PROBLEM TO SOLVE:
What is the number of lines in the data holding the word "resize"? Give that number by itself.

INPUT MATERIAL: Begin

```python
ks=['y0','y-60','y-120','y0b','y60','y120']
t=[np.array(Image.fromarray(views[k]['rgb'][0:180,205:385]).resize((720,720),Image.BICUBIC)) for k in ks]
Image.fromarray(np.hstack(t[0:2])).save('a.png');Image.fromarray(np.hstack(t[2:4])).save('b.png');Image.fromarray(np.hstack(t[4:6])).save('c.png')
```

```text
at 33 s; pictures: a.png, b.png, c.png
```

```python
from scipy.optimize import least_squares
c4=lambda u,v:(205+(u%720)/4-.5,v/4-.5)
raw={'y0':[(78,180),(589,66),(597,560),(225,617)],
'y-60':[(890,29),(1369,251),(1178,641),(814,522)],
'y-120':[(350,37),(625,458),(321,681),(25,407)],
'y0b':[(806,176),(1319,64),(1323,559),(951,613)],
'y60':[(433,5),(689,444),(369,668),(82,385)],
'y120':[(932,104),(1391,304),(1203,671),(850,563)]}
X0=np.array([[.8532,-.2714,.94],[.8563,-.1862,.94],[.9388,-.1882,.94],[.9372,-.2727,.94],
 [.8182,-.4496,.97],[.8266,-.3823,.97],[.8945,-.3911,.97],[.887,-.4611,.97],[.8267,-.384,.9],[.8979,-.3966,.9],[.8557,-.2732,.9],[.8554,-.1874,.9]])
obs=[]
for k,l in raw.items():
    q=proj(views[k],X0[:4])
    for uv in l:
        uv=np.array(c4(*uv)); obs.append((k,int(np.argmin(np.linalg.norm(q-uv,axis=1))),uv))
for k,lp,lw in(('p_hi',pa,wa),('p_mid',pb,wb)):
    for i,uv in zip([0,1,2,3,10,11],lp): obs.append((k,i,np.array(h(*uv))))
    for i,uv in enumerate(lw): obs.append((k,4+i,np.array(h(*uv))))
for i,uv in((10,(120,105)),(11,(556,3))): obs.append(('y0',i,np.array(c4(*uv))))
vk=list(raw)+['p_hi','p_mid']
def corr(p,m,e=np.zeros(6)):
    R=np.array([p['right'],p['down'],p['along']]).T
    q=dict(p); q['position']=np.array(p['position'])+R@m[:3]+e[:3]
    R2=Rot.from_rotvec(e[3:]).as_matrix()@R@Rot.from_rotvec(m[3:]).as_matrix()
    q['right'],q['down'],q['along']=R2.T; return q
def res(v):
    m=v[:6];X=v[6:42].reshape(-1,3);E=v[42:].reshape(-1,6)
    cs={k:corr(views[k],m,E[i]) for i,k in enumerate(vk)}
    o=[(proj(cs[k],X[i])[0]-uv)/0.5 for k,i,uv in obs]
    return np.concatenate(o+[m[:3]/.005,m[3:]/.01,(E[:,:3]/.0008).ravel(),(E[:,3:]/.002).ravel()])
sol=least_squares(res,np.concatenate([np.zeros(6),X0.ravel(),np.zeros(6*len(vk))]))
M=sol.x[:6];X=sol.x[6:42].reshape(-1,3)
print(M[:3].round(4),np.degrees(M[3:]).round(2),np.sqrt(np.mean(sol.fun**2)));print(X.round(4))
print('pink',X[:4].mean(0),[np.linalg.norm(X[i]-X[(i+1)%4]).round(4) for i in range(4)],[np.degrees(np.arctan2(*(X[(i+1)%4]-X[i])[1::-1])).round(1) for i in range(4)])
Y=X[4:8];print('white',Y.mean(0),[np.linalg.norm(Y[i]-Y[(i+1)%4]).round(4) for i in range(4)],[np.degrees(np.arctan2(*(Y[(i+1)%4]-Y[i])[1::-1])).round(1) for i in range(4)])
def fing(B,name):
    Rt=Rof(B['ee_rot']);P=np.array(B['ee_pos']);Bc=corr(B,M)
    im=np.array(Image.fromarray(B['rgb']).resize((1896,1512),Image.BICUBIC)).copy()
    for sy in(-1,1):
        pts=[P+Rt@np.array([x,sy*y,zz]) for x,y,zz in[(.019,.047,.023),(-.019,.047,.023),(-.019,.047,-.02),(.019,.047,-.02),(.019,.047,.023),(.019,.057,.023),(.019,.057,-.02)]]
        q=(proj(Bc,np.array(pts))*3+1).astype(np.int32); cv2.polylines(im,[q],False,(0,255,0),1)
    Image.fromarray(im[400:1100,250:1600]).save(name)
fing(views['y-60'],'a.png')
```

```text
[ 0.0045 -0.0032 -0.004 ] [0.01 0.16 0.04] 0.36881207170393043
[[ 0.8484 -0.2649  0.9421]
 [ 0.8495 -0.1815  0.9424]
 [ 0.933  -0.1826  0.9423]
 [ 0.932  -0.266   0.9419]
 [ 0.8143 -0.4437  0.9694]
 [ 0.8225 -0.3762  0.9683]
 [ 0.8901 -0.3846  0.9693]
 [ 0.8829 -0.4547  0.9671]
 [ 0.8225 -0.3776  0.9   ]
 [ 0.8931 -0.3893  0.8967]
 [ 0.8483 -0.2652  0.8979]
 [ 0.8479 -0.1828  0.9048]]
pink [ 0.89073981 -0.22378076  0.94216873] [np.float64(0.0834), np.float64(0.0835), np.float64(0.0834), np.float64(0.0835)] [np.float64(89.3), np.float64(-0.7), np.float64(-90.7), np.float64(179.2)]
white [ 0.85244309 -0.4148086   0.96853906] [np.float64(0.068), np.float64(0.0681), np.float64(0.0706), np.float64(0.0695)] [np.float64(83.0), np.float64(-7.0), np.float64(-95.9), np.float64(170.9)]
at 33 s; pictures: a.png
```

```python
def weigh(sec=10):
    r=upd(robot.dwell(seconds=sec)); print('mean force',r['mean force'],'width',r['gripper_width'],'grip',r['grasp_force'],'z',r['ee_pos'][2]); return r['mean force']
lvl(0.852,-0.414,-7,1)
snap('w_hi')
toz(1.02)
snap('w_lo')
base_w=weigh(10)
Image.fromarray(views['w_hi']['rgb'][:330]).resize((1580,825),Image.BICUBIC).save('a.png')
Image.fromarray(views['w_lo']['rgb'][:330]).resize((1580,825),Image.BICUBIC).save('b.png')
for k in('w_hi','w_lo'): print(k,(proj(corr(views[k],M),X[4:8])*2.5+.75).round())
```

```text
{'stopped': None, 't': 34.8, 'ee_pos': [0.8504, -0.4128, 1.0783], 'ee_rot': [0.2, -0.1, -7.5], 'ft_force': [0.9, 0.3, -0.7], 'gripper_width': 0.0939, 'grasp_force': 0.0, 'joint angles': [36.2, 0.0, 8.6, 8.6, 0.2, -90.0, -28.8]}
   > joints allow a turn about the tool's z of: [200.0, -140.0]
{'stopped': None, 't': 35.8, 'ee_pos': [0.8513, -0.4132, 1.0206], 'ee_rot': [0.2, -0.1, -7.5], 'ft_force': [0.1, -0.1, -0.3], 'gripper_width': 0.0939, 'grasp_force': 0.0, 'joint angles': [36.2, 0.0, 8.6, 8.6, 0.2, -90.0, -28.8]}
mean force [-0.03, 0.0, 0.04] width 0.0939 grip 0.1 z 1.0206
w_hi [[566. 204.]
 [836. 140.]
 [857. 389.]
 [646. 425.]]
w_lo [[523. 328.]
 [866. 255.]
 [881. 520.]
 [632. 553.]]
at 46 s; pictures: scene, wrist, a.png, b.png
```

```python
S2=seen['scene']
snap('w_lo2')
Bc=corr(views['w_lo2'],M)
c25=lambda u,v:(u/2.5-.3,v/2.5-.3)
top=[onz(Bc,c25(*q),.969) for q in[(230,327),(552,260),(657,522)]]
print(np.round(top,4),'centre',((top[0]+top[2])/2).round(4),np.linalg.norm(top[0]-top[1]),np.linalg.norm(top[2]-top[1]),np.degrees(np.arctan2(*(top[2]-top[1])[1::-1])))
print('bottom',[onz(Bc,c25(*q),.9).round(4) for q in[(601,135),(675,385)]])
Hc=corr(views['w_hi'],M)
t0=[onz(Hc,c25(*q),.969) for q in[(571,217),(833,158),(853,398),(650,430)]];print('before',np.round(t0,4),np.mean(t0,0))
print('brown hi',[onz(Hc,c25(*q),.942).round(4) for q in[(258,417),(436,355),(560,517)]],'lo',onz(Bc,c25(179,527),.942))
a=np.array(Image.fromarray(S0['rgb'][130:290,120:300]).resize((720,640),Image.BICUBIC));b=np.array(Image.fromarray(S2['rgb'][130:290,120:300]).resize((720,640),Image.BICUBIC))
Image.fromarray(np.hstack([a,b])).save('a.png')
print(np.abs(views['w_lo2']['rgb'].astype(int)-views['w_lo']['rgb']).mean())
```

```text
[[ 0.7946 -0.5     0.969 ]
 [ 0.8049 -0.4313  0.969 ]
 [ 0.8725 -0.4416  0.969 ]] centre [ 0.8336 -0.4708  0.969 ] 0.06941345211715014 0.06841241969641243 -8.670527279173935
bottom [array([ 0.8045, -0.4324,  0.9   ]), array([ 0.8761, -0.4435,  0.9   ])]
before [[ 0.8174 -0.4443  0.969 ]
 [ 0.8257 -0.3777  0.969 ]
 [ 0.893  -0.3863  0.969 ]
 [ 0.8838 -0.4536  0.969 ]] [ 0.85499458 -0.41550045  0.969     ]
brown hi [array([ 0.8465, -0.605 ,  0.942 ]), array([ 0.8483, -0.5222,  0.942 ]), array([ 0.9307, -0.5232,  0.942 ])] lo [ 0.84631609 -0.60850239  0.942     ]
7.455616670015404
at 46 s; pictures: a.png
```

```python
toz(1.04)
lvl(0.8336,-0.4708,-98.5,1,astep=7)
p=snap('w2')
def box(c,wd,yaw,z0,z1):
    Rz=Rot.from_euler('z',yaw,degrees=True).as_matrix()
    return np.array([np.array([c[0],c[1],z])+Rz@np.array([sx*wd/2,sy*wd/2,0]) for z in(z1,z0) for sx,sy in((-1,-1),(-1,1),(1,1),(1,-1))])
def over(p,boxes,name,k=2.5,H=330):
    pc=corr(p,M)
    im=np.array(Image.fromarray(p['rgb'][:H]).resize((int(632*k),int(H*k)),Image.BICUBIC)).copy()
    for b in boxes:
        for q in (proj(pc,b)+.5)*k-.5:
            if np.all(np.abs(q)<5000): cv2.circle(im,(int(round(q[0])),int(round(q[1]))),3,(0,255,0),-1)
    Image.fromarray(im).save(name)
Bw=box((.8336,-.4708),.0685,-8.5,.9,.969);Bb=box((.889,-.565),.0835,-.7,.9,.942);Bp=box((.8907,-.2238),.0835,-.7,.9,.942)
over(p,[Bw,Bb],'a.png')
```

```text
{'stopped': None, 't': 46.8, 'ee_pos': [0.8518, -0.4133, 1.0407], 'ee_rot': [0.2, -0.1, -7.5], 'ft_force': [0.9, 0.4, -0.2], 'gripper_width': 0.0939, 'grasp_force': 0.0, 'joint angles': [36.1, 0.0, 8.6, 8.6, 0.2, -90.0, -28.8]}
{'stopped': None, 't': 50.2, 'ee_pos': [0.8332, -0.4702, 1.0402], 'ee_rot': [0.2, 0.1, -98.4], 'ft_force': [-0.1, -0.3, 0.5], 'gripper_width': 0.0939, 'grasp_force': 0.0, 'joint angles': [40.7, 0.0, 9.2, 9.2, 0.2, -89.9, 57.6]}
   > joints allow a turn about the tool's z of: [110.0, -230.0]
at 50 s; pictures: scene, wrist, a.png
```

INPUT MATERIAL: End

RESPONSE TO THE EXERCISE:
6